I think David Brooks is right when he writes of those who opposed the surge (myself included):

They have already gone through the stages of intellectual denial. First, they simply disbelieved that the surge and the Petraeus strategy was doing any good. Then they accused people who noticed progress in Iraq of duplicity and derangement. Then they acknowledged military, but not political, progress. Lately they have skipped over to the argument that Iraq is progressing so well that the U.S. forces can quickly come home.

But before long, the more honest among the surge opponents will concede that Bush, that supposed dolt, actually got one right. Some brave souls might even concede that if the U.S. had withdrawn in the depths of the chaos, the world would be in worse shape today.
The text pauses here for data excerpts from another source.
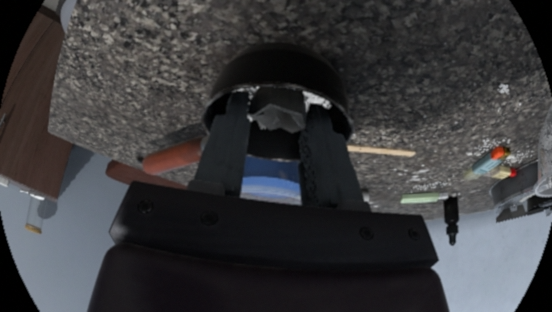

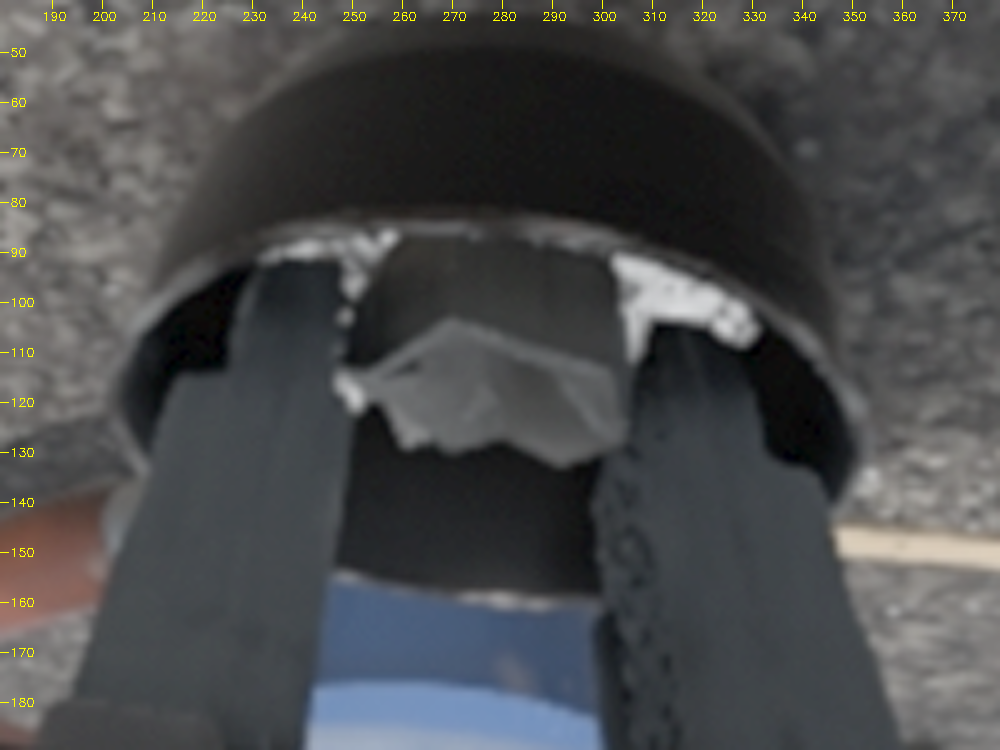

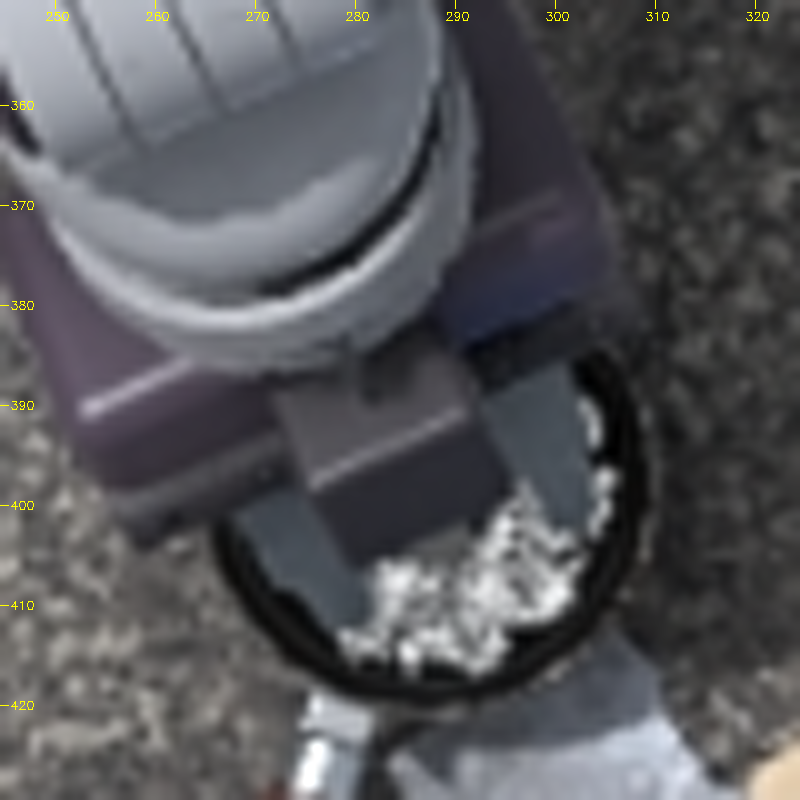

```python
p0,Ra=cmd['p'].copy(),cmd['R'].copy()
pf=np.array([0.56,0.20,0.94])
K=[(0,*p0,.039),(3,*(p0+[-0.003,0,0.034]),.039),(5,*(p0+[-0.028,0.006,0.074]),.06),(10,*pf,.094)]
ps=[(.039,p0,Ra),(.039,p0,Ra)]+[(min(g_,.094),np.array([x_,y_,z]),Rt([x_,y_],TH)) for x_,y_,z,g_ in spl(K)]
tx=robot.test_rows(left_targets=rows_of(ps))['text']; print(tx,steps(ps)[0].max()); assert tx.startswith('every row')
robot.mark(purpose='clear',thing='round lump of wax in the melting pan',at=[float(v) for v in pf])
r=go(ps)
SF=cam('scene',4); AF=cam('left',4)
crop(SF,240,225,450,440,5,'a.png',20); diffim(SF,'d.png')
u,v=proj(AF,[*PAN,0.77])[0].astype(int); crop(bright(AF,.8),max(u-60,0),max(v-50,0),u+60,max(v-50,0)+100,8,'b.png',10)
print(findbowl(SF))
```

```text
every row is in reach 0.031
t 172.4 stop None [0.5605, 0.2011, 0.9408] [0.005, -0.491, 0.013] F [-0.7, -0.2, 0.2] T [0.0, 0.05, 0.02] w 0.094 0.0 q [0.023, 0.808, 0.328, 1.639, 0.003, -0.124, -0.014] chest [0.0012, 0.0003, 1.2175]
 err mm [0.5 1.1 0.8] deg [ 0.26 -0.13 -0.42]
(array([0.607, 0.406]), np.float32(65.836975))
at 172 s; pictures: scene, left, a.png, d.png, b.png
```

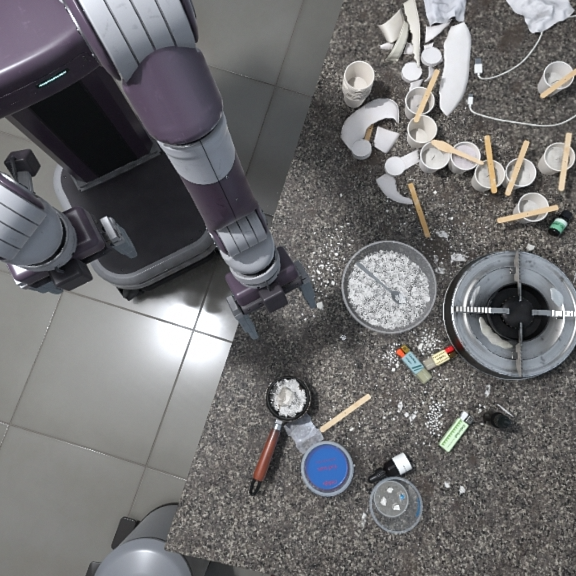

Life is complicated. The reason we have democracy is that no one side is right all the time. The only people who are dangerous are those who can’t admit, even to themselves, that obvious fact.

And I think Joe Klein is right when, in response to Brooks, he cautions that

right-wing triumphalists shouldn't get too triumphal: this war has been a terrible mistake from the start.

[snip]

The surge has reduced violence. We should all be thrilled about that--and honored by the brilliance of those who have served in Iraq. But what we're talking about here is whipped cream on a pile of fertilizer--a regional policy unprecedented in its stupidity and squalor.

But there's one line Brooks's column that rankles me (and that Klein didn't critique):

Bush, who made such bad calls early in the war, made a courageous and astute decision in 2006. 

With the benefit of hindsight, I guess we can call Bush's decision astute (although one man's astuteness can be another man's luck). But courageous? I don't see how Bush's support of the surge can be described as such.

Yes, as Brooks notes, Bush was bucking "expert and elite opinion" with the surge; but, at the same time, he was a president in his second term on the other side of the mid-term elections, so he wasn't risking much politically. What's more, if Bush had followed that expert and elite opinion and started withdrawing troops from Iraq, he would have been admitting that the war was a mistake, which would have cemented his place in history as a president who presided over a military defeat. By supporting the surge, Bush was like a gambler deep in the hole who, rather than walk away from the table, doubles down. Even if such a move works, there's nothing courageous about it.